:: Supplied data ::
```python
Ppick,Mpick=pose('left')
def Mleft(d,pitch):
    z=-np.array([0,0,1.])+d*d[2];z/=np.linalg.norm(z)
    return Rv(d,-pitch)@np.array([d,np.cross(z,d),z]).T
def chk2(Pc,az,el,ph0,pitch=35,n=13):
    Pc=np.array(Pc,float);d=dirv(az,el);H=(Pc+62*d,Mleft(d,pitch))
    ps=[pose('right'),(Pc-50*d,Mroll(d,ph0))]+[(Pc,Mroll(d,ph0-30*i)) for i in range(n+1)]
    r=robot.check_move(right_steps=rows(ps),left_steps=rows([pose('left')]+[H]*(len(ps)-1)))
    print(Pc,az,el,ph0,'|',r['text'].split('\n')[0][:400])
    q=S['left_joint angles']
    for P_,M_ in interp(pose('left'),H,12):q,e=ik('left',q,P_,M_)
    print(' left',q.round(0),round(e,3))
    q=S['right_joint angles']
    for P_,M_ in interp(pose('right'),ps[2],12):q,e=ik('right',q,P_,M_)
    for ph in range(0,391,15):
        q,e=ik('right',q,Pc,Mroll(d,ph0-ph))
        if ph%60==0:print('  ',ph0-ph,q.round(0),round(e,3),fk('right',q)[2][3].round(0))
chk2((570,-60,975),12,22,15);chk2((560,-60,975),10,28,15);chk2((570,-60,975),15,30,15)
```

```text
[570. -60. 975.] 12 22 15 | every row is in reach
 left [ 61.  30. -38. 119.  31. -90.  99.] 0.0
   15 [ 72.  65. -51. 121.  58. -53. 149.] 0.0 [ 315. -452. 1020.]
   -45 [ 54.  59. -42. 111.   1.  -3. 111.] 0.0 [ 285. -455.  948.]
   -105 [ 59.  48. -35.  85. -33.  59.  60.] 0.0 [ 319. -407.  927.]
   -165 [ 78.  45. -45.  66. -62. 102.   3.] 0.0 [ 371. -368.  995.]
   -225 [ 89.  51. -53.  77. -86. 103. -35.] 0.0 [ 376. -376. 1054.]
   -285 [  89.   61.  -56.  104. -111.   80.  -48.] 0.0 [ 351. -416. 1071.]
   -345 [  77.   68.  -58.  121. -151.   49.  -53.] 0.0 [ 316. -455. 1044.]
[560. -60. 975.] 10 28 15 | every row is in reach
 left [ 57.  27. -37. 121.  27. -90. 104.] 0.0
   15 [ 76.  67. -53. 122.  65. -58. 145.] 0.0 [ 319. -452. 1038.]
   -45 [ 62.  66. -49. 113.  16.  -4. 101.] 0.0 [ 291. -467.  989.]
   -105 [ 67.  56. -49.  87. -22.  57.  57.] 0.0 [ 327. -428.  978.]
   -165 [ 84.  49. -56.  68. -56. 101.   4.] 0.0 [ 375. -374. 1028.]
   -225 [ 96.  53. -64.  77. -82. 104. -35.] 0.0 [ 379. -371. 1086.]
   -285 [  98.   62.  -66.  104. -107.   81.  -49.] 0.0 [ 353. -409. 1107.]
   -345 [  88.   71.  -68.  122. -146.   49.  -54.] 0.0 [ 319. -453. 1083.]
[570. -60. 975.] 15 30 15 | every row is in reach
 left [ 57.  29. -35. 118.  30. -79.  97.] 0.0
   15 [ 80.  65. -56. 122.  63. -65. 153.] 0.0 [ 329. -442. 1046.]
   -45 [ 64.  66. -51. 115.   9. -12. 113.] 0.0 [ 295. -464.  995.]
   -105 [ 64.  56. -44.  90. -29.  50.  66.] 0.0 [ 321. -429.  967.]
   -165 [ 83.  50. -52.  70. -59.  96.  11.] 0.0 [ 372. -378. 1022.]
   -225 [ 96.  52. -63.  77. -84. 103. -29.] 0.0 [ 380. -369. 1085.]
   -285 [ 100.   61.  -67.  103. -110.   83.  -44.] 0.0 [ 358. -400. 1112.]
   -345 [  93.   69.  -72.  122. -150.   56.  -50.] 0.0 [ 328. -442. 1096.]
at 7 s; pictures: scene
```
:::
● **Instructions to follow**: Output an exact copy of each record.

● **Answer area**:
```python
Ppick,Mpick=pose('left')
def Mleft(d,pitch):
    z=-np.array([0,0,1.])+d*d[2];z/=np.linalg.norm(z)
    return Rv(d,-pitch)@np.array([d,np.cross(z,d),z]).T
def chk2(Pc,az,el,ph0,pitch=35,n=13):
    Pc=np.array(Pc,float);d=dirv(az,el);H=(Pc+62*d,Mleft(d,pitch))
    ps=[pose('right'),(Pc-50*d,Mroll(d,ph0))]+[(Pc,Mroll(d,ph0-30*i)) for i in range(n+1)]
    r=robot.check_move(right_steps=rows(ps),left_steps=rows([pose('left')]+[H]*(len(ps)-1)))
    print(Pc,az,el,ph0,'|',r['text'].split('\n')[0][:400])
    q=S['left_joint angles']
    for P_,M_ in interp(pose('left'),H,12):q,e=ik('left',q,P_,M_)
    print(' left',q.round(0),round(e,3))
    q=S['right_joint angles']
    for P_,M_ in interp(pose('right'),ps[2],12):q,e=ik('right',q,P_,M_)
    for ph in range(0,391,15):
        q,e=ik('right',q,Pc,Mroll(d,ph0-ph))
        if ph%60==0:print('  ',ph0-ph,q.round(0),round(e,3),fk('right',q)[2][3].round(0))
chk2((570,-60,975),12,22,15);chk2((560,-60,975),10,28,15);chk2((570,-60,975),15,30,15)
```

```text
[570. -60. 975.] 12 22 15 | every row is in reach
 left [ 61.  30. -38. 119.  31. -90.  99.] 0.0
   15 [ 72.  65. -51. 121.  58. -53. 149.] 0.0 [ 315. -452. 1020.]
   -45 [ 54.  59. -42. 111.   1.  -3. 111.] 0.0 [ 285. -455.  948.]
   -105 [ 59.  48. -35.  85. -33.  59.  60.] 0.0 [ 319. -407.  927.]
   -165 [ 78.  45. -45.  66. -62. 102.   3.] 0.0 [ 371. -368.  995.]
   -225 [ 89.  51. -53.  77. -86. 103. -35.] 0.0 [ 376. -376. 1054.]
   -285 [  89.   61.  -56.  104. -111.   80.  -48.] 0.0 [ 351. -416. 1071.]
   -345 [  77.   68.  -58.  121. -151.   49.  -53.] 0.0 [ 316. -455. 1044.]
[560. -60. 975.] 10 28 15 | every row is in reach
 left [ 57.  27. -37. 121.  27. -90. 104.] 0.0
   15 [ 76.  67. -53. 122.  65. -58. 145.] 0.0 [ 319. -452. 1038.]
   -45 [ 62.  66. -49. 113.  16.  -4. 101.] 0.0 [ 291. -467.  989.]
   -105 [ 67.  56. -49.  87. -22.  57.  57.] 0.0 [ 327. -428.  978.]
   -165 [ 84.  49. -56.  68. -56. 101.   4.] 0.0 [ 375. -374. 1028.]
   -225 [ 96.  53. -64.  77. -82. 104. -35.] 0.0 [ 379. -371. 1086.]
   -285 [  98.   62.  -66.  104. -107.   81.  -49.] 0.0 [ 353. -409. 1107.]
   -345 [  88.   71.  -68.  122. -146.   49.  -54.] 0.0 [ 319. -453. 1083.]
[570. -60. 975.] 15 30 15 | every row is in reach
 left [ 57.  29. -35. 118.  30. -79.  97.] 0.0
   15 [ 80.  65. -56. 122.  63. -65. 153.] 0.0 [ 329. -442. 1046.]
   -45 [ 64.  66. -51. 115.   9. -12. 113.] 0.0 [ 295. -464.  995.]
   -105 [ 64.  56. -44.  90. -29.  50.  66.] 0.0 [ 321. -429.  967.]
   -165 [ 83.  50. -52.  70. -59.  96.  11.] 0.0 [ 372. -378. 1022.]
   -225 [ 96.  52. -63.  77. -84. 103. -29.] 0.0 [ 380. -369. 1085.]
   -285 [ 100.   61.  -67.  103. -110.   83.  -44.] 0.0 [ 358. -400. 1112.]
   -345 [  93.   69.  -72.  122. -150.   56.  -50.] 0.0 [ 328. -442. 1096.]
at 7 s; pictures: scene
```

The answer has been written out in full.